Case in point: the other day I was taking one of my very infrequent days off, which I happened to put me about 30 miles off the coast, tuna fishing (no fish were harmed during the course of the boat ride…sigh), and my phone rings. The young lady on the other end of the phone was having a little trouble with both her script, and with her command of the English language, but managed to tell me how she’d been looking at our website and thought that we could benefit from her company’s Web Site Starter kit.

Me: Do you know what Vario Creative does? What kind of company it is?

Her: Yes.

Me: Okay, and you’ve actually looked at our web site?

Her: Yes.

Me: What kind of flowers are on the homepage?

Her: (silence)

Me: Okay, so you didn’t look at our site. Are you aware that Vario Creative is the leader in Web Development and Design in this area, as well as doing general marketing?

Her: No…

Me: So there really isn’t any reason for us to be talking, right?

Her: Maybe I could have my boss call you to explain why you need us…

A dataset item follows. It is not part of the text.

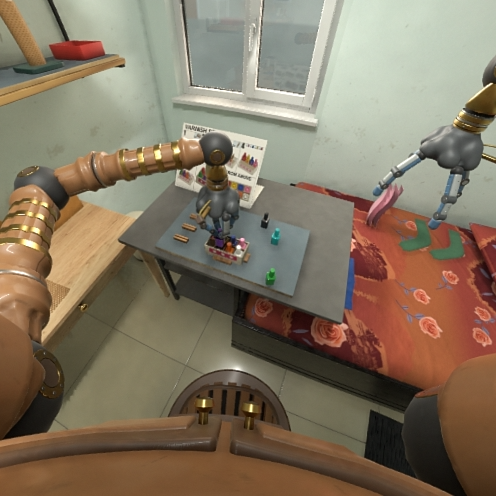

The lesson here is this: telemarketing can be a great way to generate leads, but it’s got to be done by a competent sales person who has at least a clue about your business, and that of your potential customers. If you think you can just put some clown on a phone and have them run through every business listing in your area, you’re more likely going to:

  • Turn off potential customers
  • Look like a fool
  • Alert your competitors that you’re a weak sister and suggest to them that it might be worth the time to go after your customers
  • Become the subject of a scathing blog post or other bad PR, just like these clowns, who I decided not to mention by name…this time

3 Replies to “A Shotgun and a Sledgehammer”

  1. I too sit all alone by the telephone just hoping someone will call and brighten my day!

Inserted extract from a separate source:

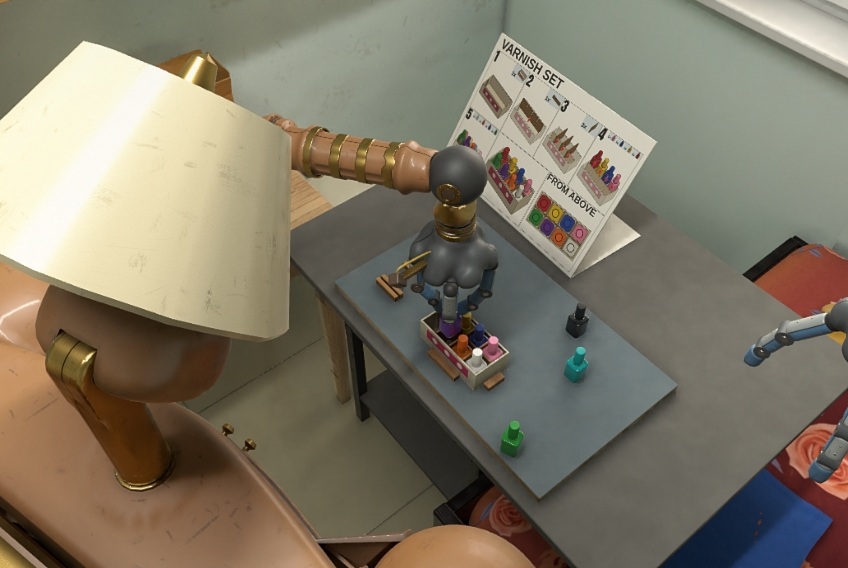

    I’m particularly thrilled when they ask for:
    1. “Mr. Schmidt”
    2. “M.R. Schmidt”
    3. “Mary Smith”
    4. “The owner of Mary Schmidt” (Well, that might be my two cats but they don’t really like to buy things over the phone.)

    What’s really sad is when a company with which I already do business (and like doing so) does totally cold telemarketing/sales. They’ve already got everthing but my shoe size, since I’ve been a customer for years, and they can’t somehow separate the “current customers” from “prospects” list and plan accordingly?

    And then there are those pitches offering to help me learn marketing…which are kinda fun in a sick sorta way. Somehow I don’t think a kid in India working off a script can help me much.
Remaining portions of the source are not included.